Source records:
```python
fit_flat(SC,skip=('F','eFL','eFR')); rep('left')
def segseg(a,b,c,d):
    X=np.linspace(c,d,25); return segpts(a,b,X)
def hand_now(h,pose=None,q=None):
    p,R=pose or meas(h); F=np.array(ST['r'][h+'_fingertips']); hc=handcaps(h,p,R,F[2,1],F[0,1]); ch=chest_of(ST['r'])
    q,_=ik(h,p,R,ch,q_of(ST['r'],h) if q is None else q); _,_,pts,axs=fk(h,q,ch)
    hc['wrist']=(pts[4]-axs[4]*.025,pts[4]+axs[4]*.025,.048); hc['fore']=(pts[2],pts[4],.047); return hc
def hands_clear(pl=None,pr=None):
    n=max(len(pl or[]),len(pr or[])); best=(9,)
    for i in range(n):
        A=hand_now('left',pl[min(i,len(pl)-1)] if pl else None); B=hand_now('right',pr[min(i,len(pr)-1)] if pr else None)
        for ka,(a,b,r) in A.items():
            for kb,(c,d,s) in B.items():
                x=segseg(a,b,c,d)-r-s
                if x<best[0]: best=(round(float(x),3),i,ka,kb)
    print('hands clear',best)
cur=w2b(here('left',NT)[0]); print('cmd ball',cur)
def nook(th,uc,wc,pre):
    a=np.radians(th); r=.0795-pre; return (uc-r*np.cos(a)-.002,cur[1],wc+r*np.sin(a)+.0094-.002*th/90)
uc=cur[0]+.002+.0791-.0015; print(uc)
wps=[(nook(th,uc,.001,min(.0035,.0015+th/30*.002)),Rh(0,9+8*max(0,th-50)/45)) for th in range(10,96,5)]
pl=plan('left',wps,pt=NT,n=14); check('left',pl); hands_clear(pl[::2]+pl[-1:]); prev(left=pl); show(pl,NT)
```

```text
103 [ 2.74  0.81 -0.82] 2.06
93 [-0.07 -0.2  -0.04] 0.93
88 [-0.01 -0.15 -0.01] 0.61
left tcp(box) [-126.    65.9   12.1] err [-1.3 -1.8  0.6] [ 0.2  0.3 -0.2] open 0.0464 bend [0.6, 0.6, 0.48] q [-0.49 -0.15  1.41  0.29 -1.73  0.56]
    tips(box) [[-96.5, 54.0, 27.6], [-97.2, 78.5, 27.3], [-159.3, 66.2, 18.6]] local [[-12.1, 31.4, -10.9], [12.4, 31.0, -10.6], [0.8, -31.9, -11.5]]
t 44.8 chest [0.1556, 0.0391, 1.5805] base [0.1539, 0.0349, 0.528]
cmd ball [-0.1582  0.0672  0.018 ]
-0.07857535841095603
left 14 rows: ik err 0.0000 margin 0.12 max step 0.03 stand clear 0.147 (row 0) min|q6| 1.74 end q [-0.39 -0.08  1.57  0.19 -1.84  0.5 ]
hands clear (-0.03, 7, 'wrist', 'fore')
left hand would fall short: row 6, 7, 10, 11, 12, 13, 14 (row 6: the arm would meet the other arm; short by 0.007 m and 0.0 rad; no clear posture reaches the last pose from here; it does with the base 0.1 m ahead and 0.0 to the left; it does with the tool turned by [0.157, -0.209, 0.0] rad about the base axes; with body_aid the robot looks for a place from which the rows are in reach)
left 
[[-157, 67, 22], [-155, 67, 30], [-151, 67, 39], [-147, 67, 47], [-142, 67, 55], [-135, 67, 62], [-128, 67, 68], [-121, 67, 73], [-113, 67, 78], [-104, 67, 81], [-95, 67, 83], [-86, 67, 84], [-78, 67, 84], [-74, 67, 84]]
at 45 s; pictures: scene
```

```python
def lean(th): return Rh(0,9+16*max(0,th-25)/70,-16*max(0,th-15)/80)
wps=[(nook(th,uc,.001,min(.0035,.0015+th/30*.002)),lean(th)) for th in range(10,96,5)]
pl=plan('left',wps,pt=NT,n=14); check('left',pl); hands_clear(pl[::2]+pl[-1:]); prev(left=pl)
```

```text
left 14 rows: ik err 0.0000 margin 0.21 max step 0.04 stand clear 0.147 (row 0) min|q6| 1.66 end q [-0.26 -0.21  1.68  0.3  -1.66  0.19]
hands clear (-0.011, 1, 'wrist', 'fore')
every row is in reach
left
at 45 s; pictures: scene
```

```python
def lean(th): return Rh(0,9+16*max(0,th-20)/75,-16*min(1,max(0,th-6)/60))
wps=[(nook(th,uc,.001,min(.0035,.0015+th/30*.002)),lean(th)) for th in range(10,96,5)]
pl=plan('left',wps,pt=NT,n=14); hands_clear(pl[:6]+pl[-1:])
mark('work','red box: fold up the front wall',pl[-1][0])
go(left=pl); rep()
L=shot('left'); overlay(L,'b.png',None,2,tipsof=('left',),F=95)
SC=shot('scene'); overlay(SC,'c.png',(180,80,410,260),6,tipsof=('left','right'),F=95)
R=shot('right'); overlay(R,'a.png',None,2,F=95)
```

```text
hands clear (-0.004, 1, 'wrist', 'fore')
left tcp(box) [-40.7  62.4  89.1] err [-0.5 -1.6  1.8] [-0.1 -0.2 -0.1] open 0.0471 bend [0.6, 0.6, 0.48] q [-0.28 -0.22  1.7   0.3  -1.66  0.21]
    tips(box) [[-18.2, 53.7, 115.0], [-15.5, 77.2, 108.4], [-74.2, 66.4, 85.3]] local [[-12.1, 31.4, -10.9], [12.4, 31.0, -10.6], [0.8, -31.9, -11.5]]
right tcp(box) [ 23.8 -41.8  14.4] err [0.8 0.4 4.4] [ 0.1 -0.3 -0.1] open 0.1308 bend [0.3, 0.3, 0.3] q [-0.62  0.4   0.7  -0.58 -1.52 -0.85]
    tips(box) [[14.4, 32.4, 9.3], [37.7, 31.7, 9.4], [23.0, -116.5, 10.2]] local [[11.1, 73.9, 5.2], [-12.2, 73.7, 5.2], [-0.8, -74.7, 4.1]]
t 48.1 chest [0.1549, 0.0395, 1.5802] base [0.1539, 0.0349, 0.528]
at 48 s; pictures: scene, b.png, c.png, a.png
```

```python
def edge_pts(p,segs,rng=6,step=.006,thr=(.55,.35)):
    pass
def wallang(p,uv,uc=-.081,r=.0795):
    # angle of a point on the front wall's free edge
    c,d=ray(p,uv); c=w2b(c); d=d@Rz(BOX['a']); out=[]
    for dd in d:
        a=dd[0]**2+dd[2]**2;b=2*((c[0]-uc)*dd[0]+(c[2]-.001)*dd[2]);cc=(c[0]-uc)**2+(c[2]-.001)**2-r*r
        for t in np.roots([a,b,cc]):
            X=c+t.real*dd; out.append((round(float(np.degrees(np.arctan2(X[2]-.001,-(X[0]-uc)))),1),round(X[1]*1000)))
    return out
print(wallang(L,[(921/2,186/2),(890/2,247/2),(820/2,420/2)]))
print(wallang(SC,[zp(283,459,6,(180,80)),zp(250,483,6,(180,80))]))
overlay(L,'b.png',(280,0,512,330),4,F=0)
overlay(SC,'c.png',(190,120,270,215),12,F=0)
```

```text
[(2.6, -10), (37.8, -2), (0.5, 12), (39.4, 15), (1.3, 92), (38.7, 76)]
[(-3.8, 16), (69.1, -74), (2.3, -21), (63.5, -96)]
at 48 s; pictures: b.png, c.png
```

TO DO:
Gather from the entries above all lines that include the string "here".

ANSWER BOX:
cur=w2b(here('left',NT)[0]); print('cmd ball',cur)
left hand would fall short: row 6, 7, 10, 11, 12, 13, 14 (row 6: the arm would meet the other arm; short by 0.007 m and 0.0 rad; no clear posture reaches the last pose from here; it does with the base 0.1 m ahead and 0.0 to the left; it does with the tool turned by [0.157, -0.209, 0.0] rad about the base axes; with body_aid the robot looks for a place from which the rows are in reach)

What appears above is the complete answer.